Informes de la patronal y de la banca aseguran que, tras la independencia, la comunidad autónoma perdería un 20 por ciento de su PIB, ya que quedaría automáticamente fuera de la Unión Europea, aunque España también saldría seriamente perjudicada al quedarse sin los 200,000 millones del PIB catalán. La desconexión dejaría a Cataluña fuera del Banco Central Europeo (BCE), sin la liquidez y las líneas de crédito que proporciona el derecho a pertenecer a la UE. Los fondos estructurales y de inversión europeos que se destinan a la creación de empleo y a una economía sostenible se perderían (más de 1,400 millones de euros entre 2014 y 2020).
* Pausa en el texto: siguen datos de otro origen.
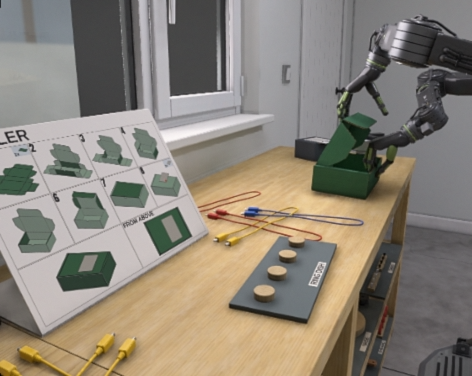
Las pensiones de jubilación correrían peligro. La prima de riesgo se dispararía a niveles de 2012 (cuando llegó a tocar los 650 puntos) generando una nueva tormenta financiera y un posible corralito bancario, quedando bloqueados los fondos de los ahorradores y abocando a pérdidas importantes a los grandes bancos catalanes. De ahí que CaixaBank y Banco de Sabadell hayan optado por marcharse de Cataluña antes de que estalle la tormenta. El desempleo crecería unos cuantos puntos (se calcula que hasta 447,000 personas en paro), situando la tasa en el 34.4 por ciento de la población activa. Una buena porción del turismo se desplomaría por la inestabilidad social y la inversión extranjera buscaría mercados más seguros. Los nuevos aranceles que se establecerían entre España y Cataluña, rotas ya las relaciones comerciales y también los tratados de la UE, retraerían aún más el intercambio de mercancías con otros países. Sin embargo, los soberanistas no han explicado nada de esto a los catalanes. Ellos consideran que esas cifras son “catastrofistas” y forman parte de la guerra de propaganda iniciada por el Estado español.

Un oficial de policía prende a un hombre fuera de una mesa de votación en Barcelona, el 1 de octubre, el día que se realizó un referéndum prohibido sobre la independencia de Cataluña. Foto: PAU BARRENA /AFP

¿Y AHORA QUÉ?

Carles Puigdemont tiene la última palabra. Si persiste en mantener la declaración unilateral de independencia, Rajoy apretará el botón rojo y aplicará el artículo 155 de la Constitución, que será activado por el Senado. El 155 es terra incognita, nadie sabe exactamente lo que es ni cómo se aplicaría. En su grado más suave conllevaría la suspensión de la autonomía catalana y el control de las cuentas públicas por parte del Estado. Un retroceso de cuatro décadas hacia lo peor del centralismo. En su versión más dura cabría incluso la intervención militar en las calles, aunque la ministra de Defensa, María Dolores de Cospedal, aseguró hace unos días que no lo ve factible. En cualquier caso, la imagen de las tanquetas del Ejército español atravesando la Diagonal de Barcelona sería un hecho histórico de consecuencias imprevisibles. La “ulsterización” de Cataluña, el control militar de su territorio, alimentaría aún más la mecha del conflicto. Entre los dos millones de independentistas los hay que estarían dispuestos a plantar cara al Estado, incluso a emprender una lucha más activa y violenta. El incendio en Cataluña podría extenderse a las Islas Baleares y a la vecina Comunidad Valenciana, donde viven miles de secesionistas que apoyarían a sus hermanos catalanes, con los que comparten una lengua, una bandera y un proyecto común en los futuros Països Catalans. Un escenario dramático y espeluznante que recuerda mucho al que ya se vivió en España en 1936, cuando estalló la guerra civil. Un conflicto sangriento que, por lo visto, no estaba tan felizmente superado ni sus heridas tan cicatrizadas como muchos pensaban.